How to convert a integers between 0 and 25 to corresponding ASCII characters?

Question

Say I have a number 0 that corresponds to the ASCII character a. How would I go about converting a number in the range 0 to 25 to letters in the alphabet?

I have already tried adding 97 to the decimal value, but it just outputs the number+97.

typedef enum {
    a, b, c, d, e, f, g, h, i, j, k, l, m, n, o, p, q, r, s, t, u, v, w, x, y, z
} set;

void dispSet(set numbers[], int size_numbers) {
  int i;
  printf("[ ");
  for (i = 0; i < size_numbers-1; i++) {
    printf("%d, ", ((char) numbers[i])+97);
  }
  printf("%d ]", ((char) numbers[size_numbers-1])+97);
  printf("\n");
}

Answer 1

You should should be pasing %c to printf, not %d.

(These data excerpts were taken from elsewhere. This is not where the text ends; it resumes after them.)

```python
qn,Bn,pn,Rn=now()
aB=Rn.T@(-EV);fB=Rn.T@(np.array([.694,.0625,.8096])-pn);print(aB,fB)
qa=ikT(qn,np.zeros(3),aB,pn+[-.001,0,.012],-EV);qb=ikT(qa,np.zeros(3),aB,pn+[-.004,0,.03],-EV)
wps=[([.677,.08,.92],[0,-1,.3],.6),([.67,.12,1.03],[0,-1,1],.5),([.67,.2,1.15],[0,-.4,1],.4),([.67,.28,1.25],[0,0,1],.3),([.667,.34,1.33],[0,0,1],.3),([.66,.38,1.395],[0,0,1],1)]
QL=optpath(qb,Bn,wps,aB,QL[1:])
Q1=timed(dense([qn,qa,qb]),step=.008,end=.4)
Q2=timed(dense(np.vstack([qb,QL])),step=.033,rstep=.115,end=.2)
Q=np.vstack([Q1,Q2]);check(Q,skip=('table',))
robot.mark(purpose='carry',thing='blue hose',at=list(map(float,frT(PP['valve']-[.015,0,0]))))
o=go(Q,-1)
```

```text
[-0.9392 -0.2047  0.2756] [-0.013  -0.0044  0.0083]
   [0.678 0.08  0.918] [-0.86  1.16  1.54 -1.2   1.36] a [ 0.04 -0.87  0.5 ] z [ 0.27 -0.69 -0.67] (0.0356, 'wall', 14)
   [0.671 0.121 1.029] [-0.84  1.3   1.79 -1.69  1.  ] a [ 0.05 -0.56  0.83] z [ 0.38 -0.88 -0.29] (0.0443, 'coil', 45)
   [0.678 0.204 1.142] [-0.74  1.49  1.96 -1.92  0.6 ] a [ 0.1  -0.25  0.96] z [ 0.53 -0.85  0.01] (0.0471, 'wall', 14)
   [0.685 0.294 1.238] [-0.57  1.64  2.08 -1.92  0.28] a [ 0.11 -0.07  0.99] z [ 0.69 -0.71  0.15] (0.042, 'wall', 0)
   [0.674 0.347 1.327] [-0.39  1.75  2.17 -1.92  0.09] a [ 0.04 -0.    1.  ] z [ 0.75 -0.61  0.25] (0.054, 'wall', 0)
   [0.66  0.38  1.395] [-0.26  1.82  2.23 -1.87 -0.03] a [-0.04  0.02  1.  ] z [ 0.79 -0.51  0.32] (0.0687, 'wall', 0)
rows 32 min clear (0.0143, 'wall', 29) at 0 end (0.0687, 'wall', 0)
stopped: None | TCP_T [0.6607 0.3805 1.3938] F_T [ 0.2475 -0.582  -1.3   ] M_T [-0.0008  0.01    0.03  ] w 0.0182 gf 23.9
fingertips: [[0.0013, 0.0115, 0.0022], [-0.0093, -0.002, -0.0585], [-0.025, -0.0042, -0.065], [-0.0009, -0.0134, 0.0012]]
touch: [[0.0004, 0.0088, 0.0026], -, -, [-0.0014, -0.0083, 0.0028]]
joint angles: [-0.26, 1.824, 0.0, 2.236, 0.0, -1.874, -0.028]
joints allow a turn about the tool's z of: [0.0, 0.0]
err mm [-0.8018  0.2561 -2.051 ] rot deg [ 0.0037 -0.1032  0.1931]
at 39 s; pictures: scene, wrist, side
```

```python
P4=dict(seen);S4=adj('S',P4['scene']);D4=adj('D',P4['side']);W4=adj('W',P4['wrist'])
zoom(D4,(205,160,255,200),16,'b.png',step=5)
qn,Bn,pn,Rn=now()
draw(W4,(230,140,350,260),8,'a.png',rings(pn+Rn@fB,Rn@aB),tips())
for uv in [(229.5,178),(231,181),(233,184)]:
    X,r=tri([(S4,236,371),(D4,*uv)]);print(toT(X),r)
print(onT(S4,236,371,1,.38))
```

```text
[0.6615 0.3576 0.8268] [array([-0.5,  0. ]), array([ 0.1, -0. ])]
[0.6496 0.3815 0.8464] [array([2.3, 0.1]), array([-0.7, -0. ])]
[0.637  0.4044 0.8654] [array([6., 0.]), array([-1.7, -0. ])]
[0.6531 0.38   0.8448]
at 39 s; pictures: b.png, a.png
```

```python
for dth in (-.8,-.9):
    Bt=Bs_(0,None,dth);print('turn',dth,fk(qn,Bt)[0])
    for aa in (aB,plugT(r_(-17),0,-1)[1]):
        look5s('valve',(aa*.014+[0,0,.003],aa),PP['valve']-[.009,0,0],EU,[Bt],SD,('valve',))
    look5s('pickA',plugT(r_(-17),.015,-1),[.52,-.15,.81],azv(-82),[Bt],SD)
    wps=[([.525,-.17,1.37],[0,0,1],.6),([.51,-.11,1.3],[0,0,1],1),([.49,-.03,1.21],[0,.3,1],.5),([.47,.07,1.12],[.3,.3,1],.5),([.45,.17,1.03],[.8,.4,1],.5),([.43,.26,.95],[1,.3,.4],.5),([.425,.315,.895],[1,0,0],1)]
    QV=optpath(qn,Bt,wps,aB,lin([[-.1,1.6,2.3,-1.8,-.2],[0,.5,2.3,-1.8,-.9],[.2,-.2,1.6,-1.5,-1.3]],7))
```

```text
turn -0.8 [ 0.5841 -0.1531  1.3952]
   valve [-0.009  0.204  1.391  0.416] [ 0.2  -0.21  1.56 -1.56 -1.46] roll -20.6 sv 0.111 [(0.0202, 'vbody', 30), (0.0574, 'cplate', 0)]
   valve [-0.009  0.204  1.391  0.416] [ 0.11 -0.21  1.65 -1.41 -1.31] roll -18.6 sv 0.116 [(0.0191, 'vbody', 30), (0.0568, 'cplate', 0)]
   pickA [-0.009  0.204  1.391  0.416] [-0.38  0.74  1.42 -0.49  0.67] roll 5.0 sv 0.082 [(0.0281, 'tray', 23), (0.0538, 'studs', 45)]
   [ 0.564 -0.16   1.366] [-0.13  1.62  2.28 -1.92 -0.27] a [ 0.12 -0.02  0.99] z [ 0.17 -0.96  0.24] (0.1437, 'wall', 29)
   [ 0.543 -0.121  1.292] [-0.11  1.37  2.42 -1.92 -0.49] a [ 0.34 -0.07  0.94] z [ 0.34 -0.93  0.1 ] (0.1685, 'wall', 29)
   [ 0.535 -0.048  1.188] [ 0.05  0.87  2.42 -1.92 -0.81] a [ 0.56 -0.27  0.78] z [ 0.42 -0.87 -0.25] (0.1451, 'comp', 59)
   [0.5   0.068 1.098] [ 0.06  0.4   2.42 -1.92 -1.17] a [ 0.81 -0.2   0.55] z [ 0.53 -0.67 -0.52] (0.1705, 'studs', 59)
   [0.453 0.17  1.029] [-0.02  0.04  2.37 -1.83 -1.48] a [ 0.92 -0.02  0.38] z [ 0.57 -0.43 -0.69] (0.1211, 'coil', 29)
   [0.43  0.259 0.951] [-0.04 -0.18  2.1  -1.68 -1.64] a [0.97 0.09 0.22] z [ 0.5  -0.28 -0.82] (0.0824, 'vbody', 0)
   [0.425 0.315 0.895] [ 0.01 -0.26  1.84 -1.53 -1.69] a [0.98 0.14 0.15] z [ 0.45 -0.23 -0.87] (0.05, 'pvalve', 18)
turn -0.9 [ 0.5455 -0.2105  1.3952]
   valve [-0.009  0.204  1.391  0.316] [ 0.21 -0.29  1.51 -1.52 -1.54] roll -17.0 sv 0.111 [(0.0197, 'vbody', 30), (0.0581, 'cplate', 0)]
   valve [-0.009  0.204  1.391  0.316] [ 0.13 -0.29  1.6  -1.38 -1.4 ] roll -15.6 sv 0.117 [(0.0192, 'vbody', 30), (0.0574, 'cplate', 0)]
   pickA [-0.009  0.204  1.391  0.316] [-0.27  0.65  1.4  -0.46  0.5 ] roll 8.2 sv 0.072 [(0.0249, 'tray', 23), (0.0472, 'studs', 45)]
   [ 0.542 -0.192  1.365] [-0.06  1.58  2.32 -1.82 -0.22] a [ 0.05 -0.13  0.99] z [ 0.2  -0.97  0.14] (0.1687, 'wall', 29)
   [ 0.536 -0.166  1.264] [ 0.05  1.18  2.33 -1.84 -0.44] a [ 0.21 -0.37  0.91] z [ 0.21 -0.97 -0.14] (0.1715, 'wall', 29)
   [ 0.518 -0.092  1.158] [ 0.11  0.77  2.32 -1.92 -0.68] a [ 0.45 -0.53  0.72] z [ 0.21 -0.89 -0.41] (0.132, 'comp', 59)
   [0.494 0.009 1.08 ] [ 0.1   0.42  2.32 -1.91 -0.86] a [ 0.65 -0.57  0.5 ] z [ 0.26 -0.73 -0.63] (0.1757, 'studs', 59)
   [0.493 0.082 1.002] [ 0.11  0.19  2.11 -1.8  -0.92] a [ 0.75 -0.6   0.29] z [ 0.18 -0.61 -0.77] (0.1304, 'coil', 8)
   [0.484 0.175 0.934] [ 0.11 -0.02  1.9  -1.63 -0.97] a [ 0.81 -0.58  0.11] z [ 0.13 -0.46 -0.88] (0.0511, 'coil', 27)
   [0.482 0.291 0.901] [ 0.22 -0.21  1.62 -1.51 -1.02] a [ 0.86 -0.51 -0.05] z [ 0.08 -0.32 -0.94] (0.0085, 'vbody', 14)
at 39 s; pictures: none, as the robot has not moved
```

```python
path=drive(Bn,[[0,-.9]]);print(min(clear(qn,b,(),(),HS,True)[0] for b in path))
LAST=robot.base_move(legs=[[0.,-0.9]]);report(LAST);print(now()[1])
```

The format specifier, tells printf how to interpret the supplied paramters. If you pass %d, it will interpret the arguments as an integer. By specifying %c, you tell it to interpret the argument as a character. The manpages / help for printf, eventually lead to some 'format specifiers', which gives you the full list.

Personally, I tend to use someValue + 'a', or someValue + 'A', because I find it a bit easier to follow the code.